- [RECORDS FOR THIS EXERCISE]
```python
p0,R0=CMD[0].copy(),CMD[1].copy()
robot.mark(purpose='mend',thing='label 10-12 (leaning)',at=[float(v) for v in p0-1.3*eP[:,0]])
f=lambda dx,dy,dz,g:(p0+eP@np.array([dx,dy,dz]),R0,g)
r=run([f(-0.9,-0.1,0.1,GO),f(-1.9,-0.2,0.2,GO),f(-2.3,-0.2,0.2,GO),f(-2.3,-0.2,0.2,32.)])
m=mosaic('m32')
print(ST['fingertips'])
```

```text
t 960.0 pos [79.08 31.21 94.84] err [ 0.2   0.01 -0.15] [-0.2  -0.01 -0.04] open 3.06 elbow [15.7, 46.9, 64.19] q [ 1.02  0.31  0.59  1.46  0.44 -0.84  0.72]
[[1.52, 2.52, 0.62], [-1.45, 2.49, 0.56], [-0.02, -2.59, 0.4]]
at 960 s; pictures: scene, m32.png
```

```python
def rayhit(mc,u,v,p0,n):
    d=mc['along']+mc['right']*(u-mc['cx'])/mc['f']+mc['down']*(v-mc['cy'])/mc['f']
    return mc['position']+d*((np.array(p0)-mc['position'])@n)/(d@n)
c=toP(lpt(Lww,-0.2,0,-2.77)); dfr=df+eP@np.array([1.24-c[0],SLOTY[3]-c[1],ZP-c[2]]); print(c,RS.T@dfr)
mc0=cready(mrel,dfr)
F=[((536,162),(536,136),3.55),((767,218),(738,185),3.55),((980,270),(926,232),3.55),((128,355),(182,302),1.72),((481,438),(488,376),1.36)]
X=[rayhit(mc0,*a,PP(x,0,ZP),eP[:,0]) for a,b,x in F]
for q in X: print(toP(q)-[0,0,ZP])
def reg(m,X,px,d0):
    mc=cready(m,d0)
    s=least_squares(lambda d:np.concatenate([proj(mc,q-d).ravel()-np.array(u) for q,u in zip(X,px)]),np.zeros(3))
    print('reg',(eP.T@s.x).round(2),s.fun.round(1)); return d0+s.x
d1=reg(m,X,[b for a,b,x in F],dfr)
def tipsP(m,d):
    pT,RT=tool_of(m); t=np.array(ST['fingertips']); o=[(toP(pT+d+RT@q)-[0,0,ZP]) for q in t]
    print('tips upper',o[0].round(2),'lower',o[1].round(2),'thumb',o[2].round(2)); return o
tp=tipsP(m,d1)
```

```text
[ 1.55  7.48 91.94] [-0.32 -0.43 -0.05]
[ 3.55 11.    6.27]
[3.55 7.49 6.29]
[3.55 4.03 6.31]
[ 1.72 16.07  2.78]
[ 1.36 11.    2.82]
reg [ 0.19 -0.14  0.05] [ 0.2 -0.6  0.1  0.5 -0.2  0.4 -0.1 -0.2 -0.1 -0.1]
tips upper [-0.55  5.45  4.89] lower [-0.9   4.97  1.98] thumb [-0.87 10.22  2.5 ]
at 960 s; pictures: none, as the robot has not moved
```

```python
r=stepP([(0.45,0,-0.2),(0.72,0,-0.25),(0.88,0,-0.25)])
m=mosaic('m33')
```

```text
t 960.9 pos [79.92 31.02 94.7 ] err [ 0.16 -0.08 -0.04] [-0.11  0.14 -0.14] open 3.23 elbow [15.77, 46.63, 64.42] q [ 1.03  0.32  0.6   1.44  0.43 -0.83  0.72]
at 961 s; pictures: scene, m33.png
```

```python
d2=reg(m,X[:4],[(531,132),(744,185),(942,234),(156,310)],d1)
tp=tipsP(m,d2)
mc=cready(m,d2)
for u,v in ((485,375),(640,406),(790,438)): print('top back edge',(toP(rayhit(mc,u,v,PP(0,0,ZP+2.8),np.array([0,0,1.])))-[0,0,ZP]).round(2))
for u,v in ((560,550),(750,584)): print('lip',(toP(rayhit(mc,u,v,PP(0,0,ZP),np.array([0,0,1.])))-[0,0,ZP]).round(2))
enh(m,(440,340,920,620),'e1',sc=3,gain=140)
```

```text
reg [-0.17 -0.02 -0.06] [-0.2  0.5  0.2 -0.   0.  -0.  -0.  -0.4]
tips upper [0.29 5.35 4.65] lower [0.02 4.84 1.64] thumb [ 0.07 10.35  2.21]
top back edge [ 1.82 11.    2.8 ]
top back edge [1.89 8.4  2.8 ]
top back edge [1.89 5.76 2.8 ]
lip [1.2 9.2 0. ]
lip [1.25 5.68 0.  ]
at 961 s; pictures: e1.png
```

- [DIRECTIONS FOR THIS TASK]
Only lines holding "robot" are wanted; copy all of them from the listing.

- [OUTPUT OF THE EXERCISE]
robot.mark(purpose='mend',thing='label 10-12 (leaning)',at=[float(v) for v in p0-1.3*eP[:,0]])
at 960 s; pictures: none, as the robot has not moved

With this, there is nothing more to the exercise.